Ayşenur Arslan

Ayşenur Arslan

Neler oluyor neler!

1986 yılında Nokta Dergisi’ndeydim. Dergi de kapak konularımız da pek meşhurdu o sıralar. El atmadığımız tabu.. Dokundurmadığımız siyasetçi kalmamıştı..
Bu yüzden Alman Yeşiller milletvekili Claudia Roth dergiye ziyaretimize geldiğinde şaşırmadık. İçinden “yakın arkadaşa” dönüşen bir kadın çıktığında da..
Aslında Caretta Carettalar için gelmişti ilk kez. Ama geldiğinde buralarda neler olduğunu anladı. Ve artık “bizler” için de gelmeye başladı.
O günleri ve Claudia’yı hatırlayınca aklıma hep plastik bir yaka iğnesi gelir. Trafikteki kırmızı işaretine benzeyen el şeklindeki küçük iğne “ARKADAŞIMA DOKUNMA” demekti.
12 Eylül sonrasında yaşananlara karşı “DUR” demekti.
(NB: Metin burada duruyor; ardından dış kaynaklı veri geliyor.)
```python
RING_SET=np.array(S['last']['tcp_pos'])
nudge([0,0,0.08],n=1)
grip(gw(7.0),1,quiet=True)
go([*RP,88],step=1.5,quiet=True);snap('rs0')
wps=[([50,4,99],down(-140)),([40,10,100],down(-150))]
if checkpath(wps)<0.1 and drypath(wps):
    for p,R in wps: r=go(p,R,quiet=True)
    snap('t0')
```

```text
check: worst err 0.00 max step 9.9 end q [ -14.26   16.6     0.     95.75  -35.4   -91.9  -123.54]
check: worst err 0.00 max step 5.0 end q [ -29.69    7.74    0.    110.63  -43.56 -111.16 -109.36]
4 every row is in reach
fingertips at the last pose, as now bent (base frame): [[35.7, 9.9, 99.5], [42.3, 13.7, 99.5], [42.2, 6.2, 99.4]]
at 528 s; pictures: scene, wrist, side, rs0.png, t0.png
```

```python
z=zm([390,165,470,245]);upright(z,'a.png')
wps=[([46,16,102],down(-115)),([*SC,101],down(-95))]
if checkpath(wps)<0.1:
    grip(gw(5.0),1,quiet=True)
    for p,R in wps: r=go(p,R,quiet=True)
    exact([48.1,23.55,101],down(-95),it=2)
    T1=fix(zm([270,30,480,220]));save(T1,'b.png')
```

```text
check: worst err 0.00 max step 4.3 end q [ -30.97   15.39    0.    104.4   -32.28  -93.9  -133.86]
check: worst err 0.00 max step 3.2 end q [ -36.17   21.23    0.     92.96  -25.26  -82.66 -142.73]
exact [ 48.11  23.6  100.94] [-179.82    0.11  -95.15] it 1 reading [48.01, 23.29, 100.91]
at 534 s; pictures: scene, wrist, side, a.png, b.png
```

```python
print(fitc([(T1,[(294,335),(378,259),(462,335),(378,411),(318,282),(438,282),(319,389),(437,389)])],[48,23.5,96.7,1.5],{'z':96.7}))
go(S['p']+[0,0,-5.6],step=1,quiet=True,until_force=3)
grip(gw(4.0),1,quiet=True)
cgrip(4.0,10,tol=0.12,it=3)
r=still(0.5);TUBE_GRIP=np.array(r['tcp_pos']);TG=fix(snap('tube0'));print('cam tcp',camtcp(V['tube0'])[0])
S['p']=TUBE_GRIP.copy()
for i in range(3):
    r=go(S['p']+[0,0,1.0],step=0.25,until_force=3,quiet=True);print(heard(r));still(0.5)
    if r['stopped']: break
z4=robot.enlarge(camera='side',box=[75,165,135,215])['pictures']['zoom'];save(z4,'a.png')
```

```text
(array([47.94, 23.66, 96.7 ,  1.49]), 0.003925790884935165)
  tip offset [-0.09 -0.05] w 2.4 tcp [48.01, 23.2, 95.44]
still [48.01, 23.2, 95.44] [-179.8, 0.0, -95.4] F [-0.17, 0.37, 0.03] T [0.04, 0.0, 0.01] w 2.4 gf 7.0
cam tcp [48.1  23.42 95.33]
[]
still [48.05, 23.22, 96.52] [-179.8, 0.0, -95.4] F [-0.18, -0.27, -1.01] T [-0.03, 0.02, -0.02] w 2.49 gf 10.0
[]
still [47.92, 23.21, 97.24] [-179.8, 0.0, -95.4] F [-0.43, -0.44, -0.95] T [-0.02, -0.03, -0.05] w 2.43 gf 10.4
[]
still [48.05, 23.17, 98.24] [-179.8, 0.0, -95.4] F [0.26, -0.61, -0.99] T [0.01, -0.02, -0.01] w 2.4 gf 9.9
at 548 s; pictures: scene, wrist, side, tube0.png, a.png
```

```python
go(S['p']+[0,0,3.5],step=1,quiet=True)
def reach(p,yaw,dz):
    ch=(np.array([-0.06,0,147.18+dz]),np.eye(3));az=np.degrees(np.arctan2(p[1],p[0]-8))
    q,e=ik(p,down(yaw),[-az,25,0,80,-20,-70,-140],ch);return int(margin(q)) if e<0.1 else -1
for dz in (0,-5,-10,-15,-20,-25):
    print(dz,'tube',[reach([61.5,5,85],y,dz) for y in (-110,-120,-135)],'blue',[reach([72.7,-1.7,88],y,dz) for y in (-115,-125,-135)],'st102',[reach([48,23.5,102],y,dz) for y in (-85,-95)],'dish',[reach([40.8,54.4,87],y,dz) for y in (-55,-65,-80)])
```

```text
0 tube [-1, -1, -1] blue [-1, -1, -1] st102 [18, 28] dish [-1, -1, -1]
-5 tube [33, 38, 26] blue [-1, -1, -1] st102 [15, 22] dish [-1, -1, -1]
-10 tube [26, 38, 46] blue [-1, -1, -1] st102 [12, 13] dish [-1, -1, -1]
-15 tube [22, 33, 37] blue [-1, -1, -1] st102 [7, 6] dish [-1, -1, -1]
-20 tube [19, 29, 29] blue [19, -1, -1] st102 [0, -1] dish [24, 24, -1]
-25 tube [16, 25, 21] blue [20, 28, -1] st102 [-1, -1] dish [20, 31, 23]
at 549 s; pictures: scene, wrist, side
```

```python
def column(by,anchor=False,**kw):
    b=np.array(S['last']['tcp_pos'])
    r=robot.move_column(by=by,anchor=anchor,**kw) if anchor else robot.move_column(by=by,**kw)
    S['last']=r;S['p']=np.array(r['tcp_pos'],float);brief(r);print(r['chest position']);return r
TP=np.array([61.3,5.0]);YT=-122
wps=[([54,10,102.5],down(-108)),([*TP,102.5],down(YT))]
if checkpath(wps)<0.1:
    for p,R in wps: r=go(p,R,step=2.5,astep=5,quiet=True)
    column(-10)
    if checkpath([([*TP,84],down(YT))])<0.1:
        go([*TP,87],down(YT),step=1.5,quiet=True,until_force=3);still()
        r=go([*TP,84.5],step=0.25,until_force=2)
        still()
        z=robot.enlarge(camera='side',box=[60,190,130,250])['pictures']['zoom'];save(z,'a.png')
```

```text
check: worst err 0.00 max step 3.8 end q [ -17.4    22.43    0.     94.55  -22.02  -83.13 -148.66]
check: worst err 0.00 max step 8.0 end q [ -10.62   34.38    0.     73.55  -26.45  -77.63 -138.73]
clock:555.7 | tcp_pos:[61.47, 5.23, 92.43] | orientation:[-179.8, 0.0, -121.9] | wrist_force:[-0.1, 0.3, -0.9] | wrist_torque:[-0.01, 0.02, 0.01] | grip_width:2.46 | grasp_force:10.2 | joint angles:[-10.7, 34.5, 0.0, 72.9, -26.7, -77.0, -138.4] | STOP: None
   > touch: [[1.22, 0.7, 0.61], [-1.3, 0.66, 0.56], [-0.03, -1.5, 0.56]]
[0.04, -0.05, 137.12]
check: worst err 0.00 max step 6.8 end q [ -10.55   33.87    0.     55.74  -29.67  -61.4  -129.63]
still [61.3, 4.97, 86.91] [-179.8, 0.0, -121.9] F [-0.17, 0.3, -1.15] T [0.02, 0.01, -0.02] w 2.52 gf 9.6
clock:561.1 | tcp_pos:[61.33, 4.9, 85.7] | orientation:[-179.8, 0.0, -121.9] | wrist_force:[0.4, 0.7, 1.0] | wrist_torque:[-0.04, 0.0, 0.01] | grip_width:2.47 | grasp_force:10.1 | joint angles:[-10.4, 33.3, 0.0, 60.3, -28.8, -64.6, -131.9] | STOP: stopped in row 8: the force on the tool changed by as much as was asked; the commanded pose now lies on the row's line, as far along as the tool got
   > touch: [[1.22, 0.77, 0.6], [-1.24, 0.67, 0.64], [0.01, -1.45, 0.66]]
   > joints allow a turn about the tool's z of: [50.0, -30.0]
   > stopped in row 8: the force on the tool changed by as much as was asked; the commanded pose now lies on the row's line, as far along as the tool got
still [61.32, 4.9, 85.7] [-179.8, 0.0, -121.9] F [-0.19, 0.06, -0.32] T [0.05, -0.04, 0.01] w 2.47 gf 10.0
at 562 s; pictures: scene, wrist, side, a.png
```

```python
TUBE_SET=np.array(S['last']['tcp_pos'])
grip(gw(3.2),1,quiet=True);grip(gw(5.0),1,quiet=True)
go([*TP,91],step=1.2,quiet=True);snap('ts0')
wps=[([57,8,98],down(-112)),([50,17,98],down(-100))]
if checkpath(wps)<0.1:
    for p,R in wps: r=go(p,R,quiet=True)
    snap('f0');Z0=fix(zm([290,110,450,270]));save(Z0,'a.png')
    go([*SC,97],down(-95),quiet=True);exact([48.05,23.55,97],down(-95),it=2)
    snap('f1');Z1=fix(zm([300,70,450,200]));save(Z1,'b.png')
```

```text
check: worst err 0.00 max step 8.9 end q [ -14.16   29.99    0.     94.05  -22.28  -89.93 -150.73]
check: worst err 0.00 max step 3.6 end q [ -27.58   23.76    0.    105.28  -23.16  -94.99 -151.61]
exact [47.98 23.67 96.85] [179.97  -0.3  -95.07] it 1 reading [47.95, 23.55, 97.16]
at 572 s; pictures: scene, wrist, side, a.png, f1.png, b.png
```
O günlerden bugüne, yani 40 yıldır ne yazık ki hiçbir şey değişmedi. Gazetecilere, barış isteyenlere, sanatçılara dokundular.. Ve sıra, gençlere.. Hatta liselilere geldi.
Bu 40 yılı bizlerle yaşayan.. içimizdeki bazıları gibi Erdoğan’a inanıp Avrupa’da savunan Claudia Roth belli ki artık gerçekle yüzleşmiş.

t24’te sevgili Cansu Çamlıbel’e konuşmuş. Bir yandan -tabiri bağışlasın- günah çıkartırken bir yandan da Avrupa’nın bakışını anlatmış:

ÇOK SAFMIŞIM: “Otoriter eğilimler Türkiye’yi zayıflattı, Türkiye’yi zayıflatan kendi hükümetinin eylem ve kararları. Erdoğan demokrasi söylemini benim gibi romantik Avrupalıları kandırmak için kullandı, şimdi bunu görüyorum ve saf olduğumu fark ediyorum. Umarım zenginler de İstanbul’un seçilmiş belediye başkanını bu şekilde hapsetmenin ne kadar pahalı olduğunun farkına varırlar.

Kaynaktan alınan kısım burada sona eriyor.